Since federation, and especially during the last fifty years, the national government has had to implement legislation to ensure the whole nation has a national approach on health, education, environment and other services that are State government responsibilities. As time progress so greater responsibility was placed on the national government to fund projects and services, thereby further removing responsibility from the states. By the year 2000 almost every portfolio in the national and state governments were duplicated, some even fell into local government at the lowest level of implementation.

Because of this there is a strong voice amongst Australians of the need to design a government system that ensures the people of the nation receive maximum services at the best price and efficiency. The people agree that the removal of the present state governments retaining local governments is the logical outcome.

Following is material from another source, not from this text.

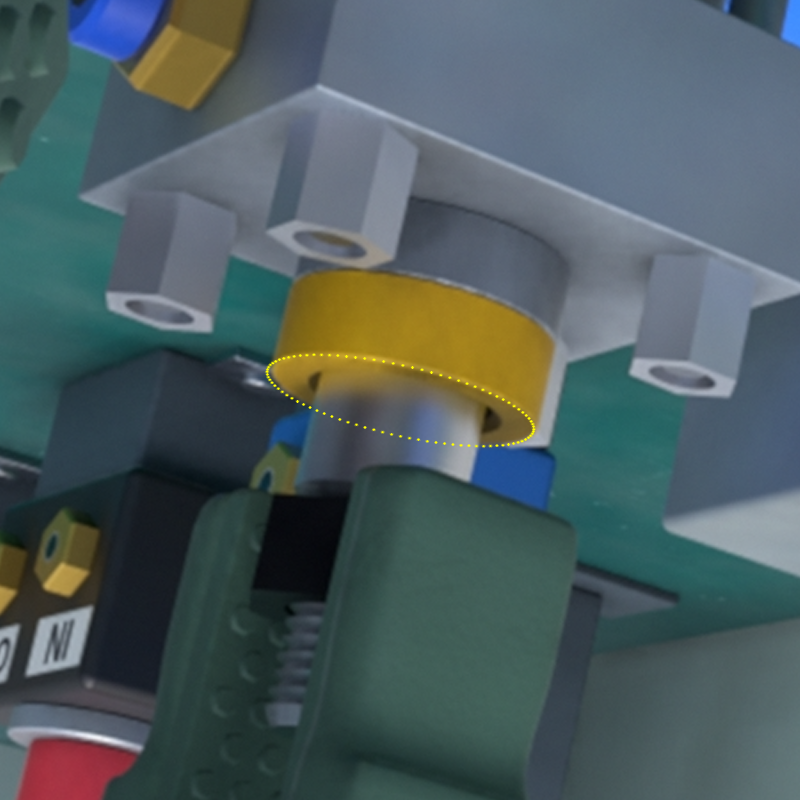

Removing all that is State:

There will be much opposition and resistance to any changes.

The political minded would identify that state political power base will disappear along with the government and boundaries. Those who cherish a nation’s heritage and history, as the writer does, will oppose the removal of the ‘old colonies’, although when pressed will likely agree that it is old, tired, worn-out and ineffective government.

As each state is a separate identify, with it’s own constitution, so how can this change can be achieved without much pain? If everyone approaches this subject with an open mind with the desire to achieve a better nation, along with effective forms of government, it can be done. This has never been done in democratic nation but Australia is unique as we are the only nation created by concessus.

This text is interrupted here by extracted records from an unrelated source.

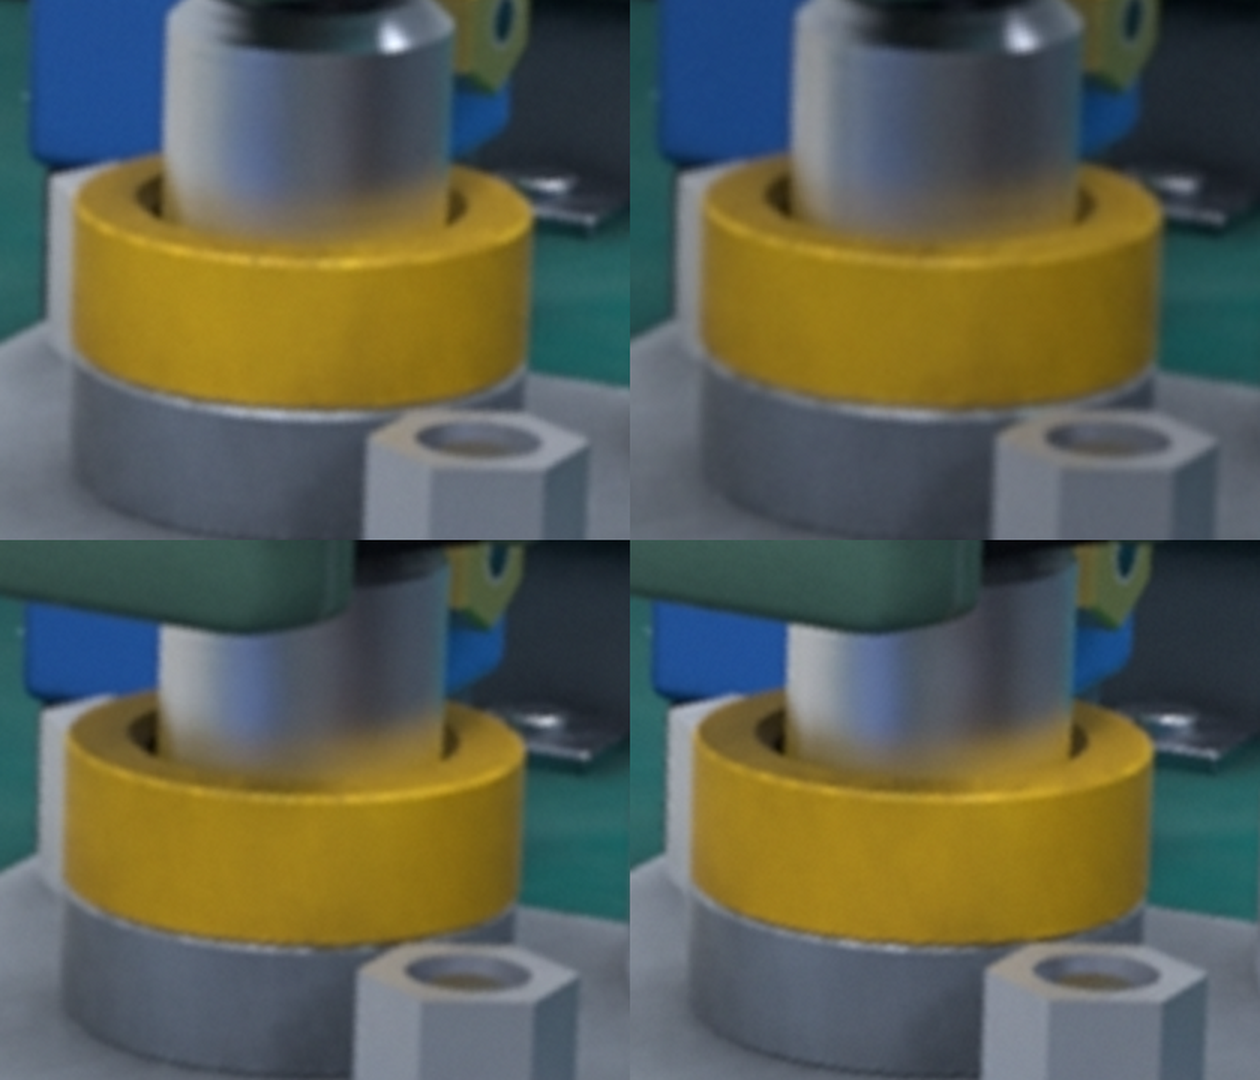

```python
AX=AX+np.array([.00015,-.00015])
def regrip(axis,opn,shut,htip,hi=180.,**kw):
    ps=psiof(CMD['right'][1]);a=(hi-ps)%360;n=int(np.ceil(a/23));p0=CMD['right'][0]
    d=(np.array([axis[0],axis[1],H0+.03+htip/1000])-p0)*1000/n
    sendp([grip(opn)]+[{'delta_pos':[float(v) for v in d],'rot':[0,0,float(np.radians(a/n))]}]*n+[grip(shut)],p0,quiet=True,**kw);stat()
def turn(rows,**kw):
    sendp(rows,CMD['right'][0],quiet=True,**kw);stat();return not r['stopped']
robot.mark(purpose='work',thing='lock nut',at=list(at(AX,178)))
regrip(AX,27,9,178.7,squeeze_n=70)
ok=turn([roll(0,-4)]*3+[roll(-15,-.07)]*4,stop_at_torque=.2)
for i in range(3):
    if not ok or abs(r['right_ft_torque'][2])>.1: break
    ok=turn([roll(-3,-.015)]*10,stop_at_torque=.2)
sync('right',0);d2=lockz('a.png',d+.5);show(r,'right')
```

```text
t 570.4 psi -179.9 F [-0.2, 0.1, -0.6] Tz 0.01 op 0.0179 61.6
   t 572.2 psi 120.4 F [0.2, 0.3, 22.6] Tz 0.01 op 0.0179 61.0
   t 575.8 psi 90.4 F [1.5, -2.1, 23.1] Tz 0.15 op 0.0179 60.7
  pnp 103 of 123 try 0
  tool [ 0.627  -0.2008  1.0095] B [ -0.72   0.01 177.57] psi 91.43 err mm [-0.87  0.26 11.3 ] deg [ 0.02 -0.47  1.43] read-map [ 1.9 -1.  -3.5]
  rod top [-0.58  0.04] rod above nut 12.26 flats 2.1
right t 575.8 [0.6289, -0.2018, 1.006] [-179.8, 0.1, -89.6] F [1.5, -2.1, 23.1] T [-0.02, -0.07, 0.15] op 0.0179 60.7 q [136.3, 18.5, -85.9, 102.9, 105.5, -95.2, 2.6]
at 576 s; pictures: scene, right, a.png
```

The process of change could, and maybe should, take five to ten years and follow a sequence that is people friendly, detailed information program, national and state referendums conducted in conjunction with good unambiguous public information. The first question is, "Do you want the states removed?" If YES, then a plebiscite giving two or three alternative two tier governments within three years during a national election. Then, if necessary, a final plebiscite to chose the model for implementation at the next federal election. The national parliament then to select a date when the change over is to take effect.

This maybe a simplistic presentation but the writer is presenting a discussion paper and understands that thousands of hours of detailed research and planning will be needed to carry through any suggestions.

Suggested changes to Local Government boundaries:

The writer has chosen the state of Western Australia as a model to implement the removal of present local government and to develop alternative local government regions to maximise services and responsibilities to the people within their regions.

WA has about 150 local governments, Towns, Council and Shire, these local governments are to supply a service to ratepayers varying from animal refuge to transport, building and deployment approvals to ensuring that local health is maintained at restaurants, road building and maintenance, traffic, sewerage and water, parks and garden are all local government responsibilities and these vary between councils and states, according to needs and wants.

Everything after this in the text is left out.